26 de novembro de 2017

Notas de perplexidade acerca da Mensagem do Papa Francisco sobre o final da vida

Federico Catani

A mensagem enviada pelo Papa Francisco aos participantes do Encontro Regional Europeu da Associação Médica Mundial [ao lado a mensagem no site do Vaticano] sobre questões relacionadas com o final da vida, realizado no Vaticano de 16 a 17 de novembro, teve grande eco midiático. Em particular, a mídia secular destacou uma guinada considerável da Igreja sobre a eutanásia: de uma clara censura se teria passado a uma abertura prudente, mas clara. A resposta no campo católico foi geralmente a de que o Papa reiterou a doutrina de sempre, e que, a admitir-se uma mudança, ela diz respeito apenas à maneira de abordar a questão e ao idioma usado, percebido como mais dialogante. 
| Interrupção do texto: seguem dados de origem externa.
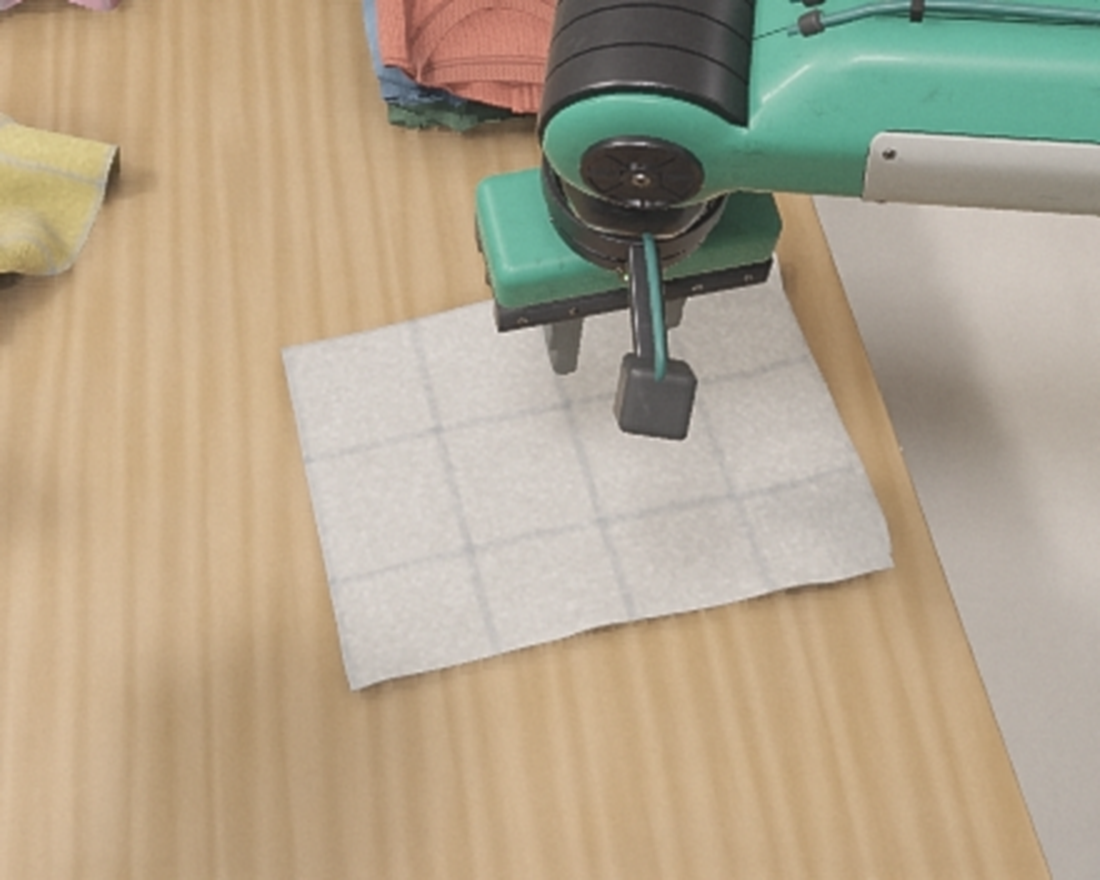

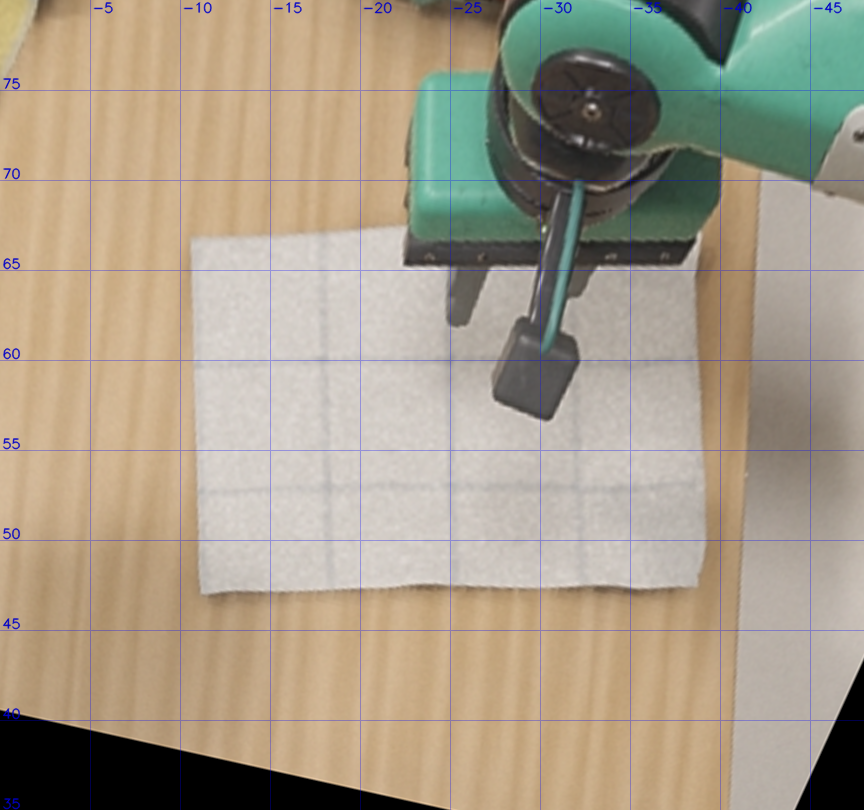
Se é verdade que a mídia laicista obviamente se serviu da Mensagem papal para seus próprios interesses e, portanto, para promover, em particular na Itália, uma lei sobre o chamado “testamento biológico” (ou seja, a legalização da eutanásia), é igualmente inegável que as palavras de Francisco contêm alguns pontos em relação aos quais se fica pelo menos perplexo.
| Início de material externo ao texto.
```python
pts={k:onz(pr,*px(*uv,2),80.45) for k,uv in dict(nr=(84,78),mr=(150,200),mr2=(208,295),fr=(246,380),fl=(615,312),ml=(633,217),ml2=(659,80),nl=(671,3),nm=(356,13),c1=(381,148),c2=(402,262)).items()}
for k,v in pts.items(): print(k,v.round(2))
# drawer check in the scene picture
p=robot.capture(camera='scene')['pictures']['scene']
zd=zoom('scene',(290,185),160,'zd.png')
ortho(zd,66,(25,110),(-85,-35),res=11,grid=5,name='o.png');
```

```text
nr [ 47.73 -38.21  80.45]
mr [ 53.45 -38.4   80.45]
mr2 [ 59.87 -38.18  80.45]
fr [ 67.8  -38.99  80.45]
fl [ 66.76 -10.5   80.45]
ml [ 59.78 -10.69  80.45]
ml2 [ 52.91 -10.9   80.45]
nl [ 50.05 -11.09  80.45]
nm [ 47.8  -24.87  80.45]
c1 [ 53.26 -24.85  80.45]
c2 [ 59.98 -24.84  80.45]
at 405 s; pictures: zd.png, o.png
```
1. Em primeiro lugar, o Papa põe o foco de sua atenção na chamada “obstinação terapêutica” — que é o tema central da Mensagem —, como se este fosse o principal problema hoje no mundo hospitalar. Mas fatos que foram objeto de crônicas muito recentes, como o do pequeno Charlie Gard, mostram que esse não é o caso. A doutrina moral da Igreja certamente sempre condenou a obstinação terapêutica e, nesse sentido, o Papa Francisco de fato não diz nada de novo. Deve-se, contudo, notar que os grupos que favorecem a legalização da eutanásia fazem deliberadamente confusão em torno dos conceitos de “obstinação terapêutica” e de “eutanásia”, apoiando-se na emoção da opinião pública e apresentando à atenção da mídia casos humanos extremos e devastadores. Apresenta-se amiúde como desproporcional uma terapia ou um tratamento que não o é realmente. Confundir e deturpar as palavras faz parte da estratégia da Revolução, neste caso denominada “cultura da morte”.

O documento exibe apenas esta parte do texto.